Uma ferida em um paciente diabético é decorrente de longo período de controle ineficaz da patologia.
Ao chegar nesse estágio o paciente possui comprometimentos circulatórios graves, principalmente de microcirculação.
Atribuir a não melhora de uma ferida dessa complexidade aos profissionais que tentaram melhorar a situação é extremamente preocupante.
Nesse tipo de caso sempre orientamos que faremos o melhor em termos de tratamento, mas o desfecho não depende única e exclusivamente de nossas ações.
Depende do controle da doença por parte do paciente, da adoção dos cuidados e adoção de todo o tratamento.
Tenho a plena certeza que adotamos para esse caso o que existe de melhor em termos de evidências científicas, pois já faz parte dos nossos protocolos.
Mas para reflexão e sem querer eximir de nossas responsabilidades, imagine um paciente que passou a vida inteira sem controlar sua doença, sem seguir dieta adequada, aí desenvolve uma doença arterial, com uma ferida, e nos procura.

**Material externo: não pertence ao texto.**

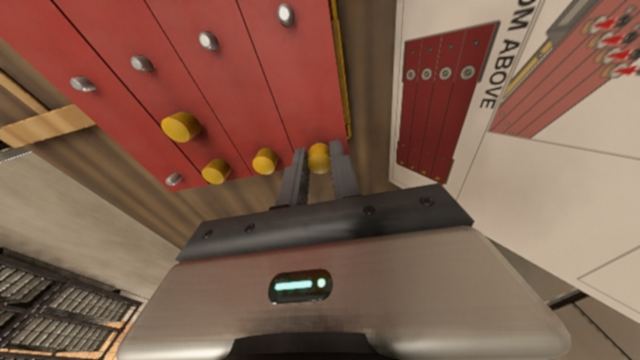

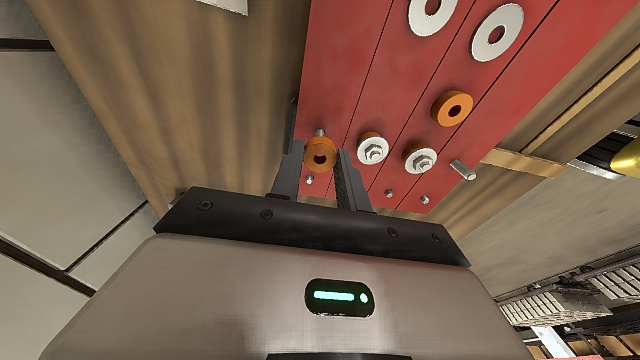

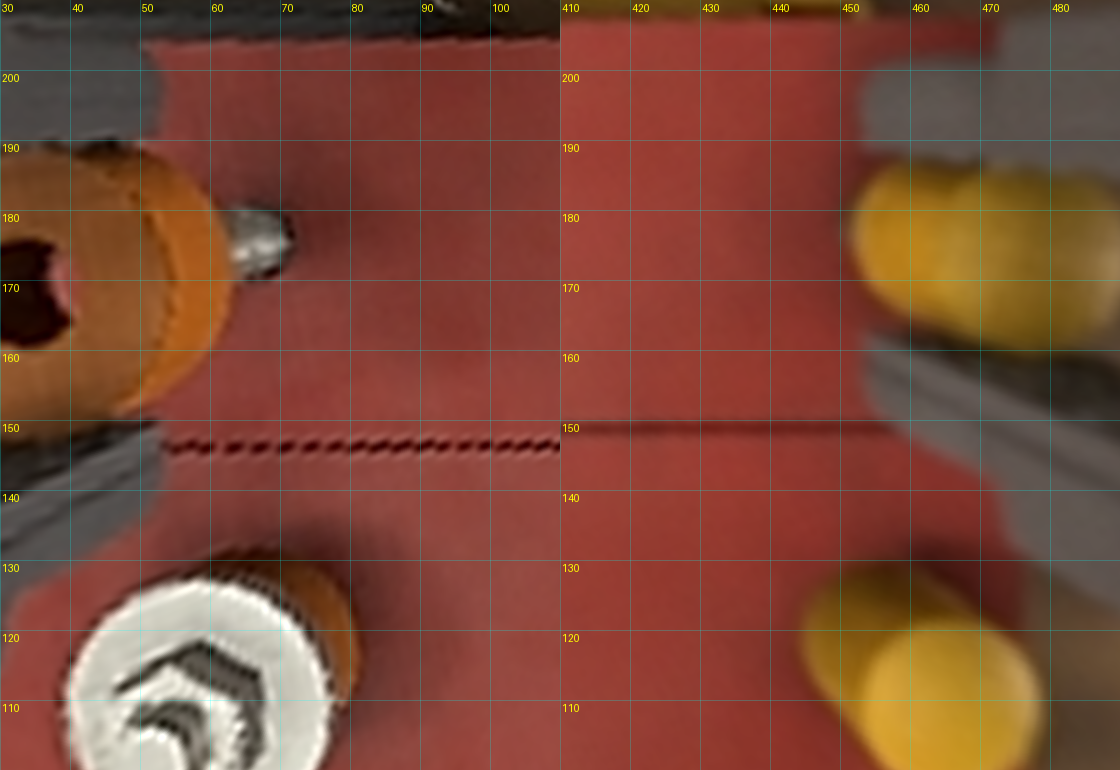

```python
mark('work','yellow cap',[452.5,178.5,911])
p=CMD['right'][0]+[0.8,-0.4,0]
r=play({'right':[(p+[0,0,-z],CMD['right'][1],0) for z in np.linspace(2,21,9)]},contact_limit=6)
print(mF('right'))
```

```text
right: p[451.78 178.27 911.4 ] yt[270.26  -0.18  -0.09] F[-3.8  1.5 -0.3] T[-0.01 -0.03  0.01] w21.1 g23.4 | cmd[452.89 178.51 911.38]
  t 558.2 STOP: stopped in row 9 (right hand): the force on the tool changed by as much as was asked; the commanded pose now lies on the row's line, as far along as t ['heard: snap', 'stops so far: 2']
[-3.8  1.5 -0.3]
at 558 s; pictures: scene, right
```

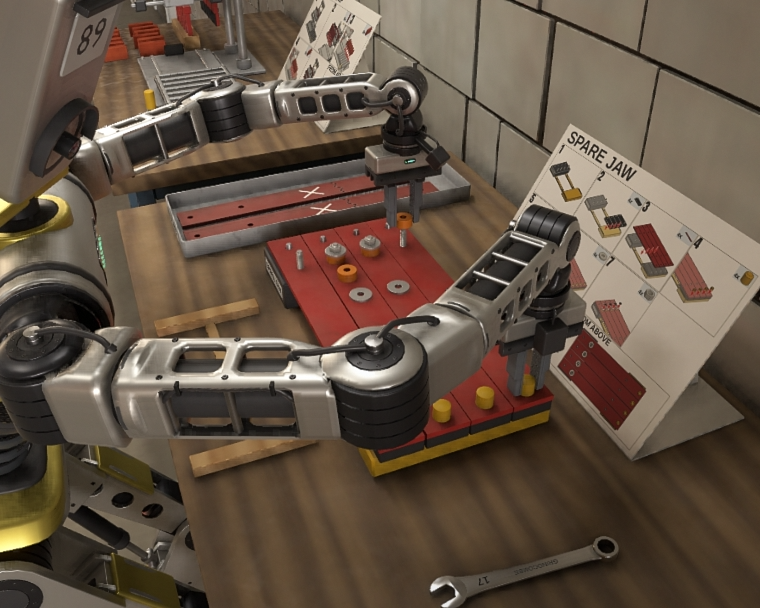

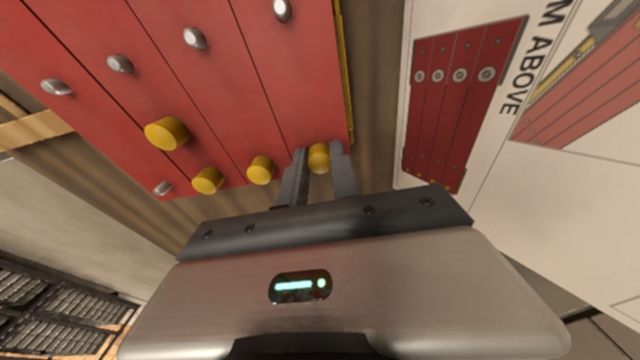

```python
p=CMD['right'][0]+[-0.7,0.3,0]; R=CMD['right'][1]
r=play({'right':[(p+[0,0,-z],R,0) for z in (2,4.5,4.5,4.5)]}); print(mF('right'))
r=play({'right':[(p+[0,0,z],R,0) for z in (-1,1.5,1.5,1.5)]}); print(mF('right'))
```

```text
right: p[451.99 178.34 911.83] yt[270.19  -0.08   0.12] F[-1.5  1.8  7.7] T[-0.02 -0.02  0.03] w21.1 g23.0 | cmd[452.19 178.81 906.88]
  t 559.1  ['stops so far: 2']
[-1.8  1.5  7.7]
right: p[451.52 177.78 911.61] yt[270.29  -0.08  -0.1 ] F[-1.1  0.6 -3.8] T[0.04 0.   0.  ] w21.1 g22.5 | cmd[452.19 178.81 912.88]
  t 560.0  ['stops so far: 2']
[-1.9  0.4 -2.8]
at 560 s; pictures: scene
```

Essa ferida não aconteceu da noite para o dia, ela é reflexo de anos da doença.
E aí nos procura, e aplicamos todos os recursos possíveis, mas a melhora não acontece pois a paciente não tem fluxo sanguíneo adequado e possui inúmeros fatores que impossibilitam a cirurgia.
É justo atribuir esse desfecho aos profissionais que assumiram o caso agora?